SQL Server 2012: 部分的なものが好ましい場合もある

SQL Server 2012 では、部分的包含データベースがサポートされ、移行と統合に関する問題が幾分緩和されます。

Denny Cherry

部分的包含データベースは、SQL Server 4.2 以来 SQL Server データベースにまつわる統合と移行の大きな問題をいくつか解決します。SQL Server 2012 には多くの新機能が導入されていますが、ありがたいことに、部分的包含データベースもその 1 つです。

部分的包含データベースによって解決される最初の問題は、SQL Server のあるインスタンスから別のインスタンスにデータベースを移動する際に、データベースが使用する SQL Server ログインを特定する必要性がなくなったことです。データベースが使用するログインは、移動先のデータベース インスタンスで作成することも可能です。

SQL Server 2012 は、このために包含 SQL Server ログインを使用します。これは、包含データベース内で作成される SQL Server ユーザーで、対応する SQL Server ログインがないユーザーです。このような包含データベース内の包含ユーザーは、包含データベース内にパスワードを保存しているため、認証は想定どおりに機能します。

解決される 2 つ目の問題は、包含データベース内でのテーブル間の照合順序の競合です。照合順序の競合が解決されることにより、一時テーブルは事実上必要なくなります。SQL Server は、包含データベースが照合されるときに、包含データベースのスコープ内で一時テーブルを自動作成します。したがって、SQL Server の同じインスタンスが異なる照合順序のデータベースをホストできるようになります。このとき、照合順序を指定するために CREATE TABLE ステートメントを変更したり、JOIN ステートメントの構文内で COLLATE ステートメントを指定する必要はありません。

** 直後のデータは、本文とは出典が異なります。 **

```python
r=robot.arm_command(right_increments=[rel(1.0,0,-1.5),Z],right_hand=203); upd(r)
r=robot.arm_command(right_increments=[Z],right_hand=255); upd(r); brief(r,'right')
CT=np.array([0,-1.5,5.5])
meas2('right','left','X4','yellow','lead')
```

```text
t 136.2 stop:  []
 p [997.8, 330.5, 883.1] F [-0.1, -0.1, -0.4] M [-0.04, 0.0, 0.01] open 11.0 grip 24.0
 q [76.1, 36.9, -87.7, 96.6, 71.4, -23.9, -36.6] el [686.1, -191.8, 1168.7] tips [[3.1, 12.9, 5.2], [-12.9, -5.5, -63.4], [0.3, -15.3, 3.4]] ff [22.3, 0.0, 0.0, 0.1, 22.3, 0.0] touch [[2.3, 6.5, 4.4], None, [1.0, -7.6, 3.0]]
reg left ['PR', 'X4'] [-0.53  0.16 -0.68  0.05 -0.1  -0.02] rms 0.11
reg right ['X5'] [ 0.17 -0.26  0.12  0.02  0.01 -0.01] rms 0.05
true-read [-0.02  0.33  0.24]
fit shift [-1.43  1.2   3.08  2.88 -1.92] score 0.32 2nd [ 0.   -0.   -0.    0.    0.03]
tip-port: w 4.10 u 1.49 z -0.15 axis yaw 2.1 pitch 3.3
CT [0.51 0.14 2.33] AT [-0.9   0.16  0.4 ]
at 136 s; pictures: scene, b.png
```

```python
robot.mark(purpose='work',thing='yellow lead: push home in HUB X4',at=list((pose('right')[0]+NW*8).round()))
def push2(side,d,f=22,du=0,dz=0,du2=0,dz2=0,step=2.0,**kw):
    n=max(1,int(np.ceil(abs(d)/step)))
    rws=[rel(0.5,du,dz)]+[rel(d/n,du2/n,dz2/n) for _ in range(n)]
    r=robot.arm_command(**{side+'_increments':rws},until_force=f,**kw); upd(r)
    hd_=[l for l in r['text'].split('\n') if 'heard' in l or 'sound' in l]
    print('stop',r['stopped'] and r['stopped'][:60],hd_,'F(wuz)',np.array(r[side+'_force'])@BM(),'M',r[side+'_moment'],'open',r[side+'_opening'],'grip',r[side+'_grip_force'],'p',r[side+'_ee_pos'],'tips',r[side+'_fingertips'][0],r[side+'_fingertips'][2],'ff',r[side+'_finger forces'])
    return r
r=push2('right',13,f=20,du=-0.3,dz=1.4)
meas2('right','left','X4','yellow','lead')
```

新機能の中にはデータベース互換性レベルを最新の値に設定することを必要とする機能もありますが、部分的包含データベースは、SQL Server 2005 から現バージョンまでサポートされます。ただし、包含データベース機能はまだ完全ではありません。SQL Server 2012 CTP3 のリリースから、2012 年初期~中期の製品版リリースまでの期間に完成予定です。

部分的包含データベースのセットアップ

データベースを非包含から部分的包含に変えるには、まず、sp_configure システム ストアド プロシージャを使用してサーバー設定を変更する必要があります。sp_configure システム ストアド プロシージャを使用して、"contained database authentication" 設定を 0 から 1 に変更します。次に、RECONFIGURE ステートメントを使用して新しい設定をアクティブにします。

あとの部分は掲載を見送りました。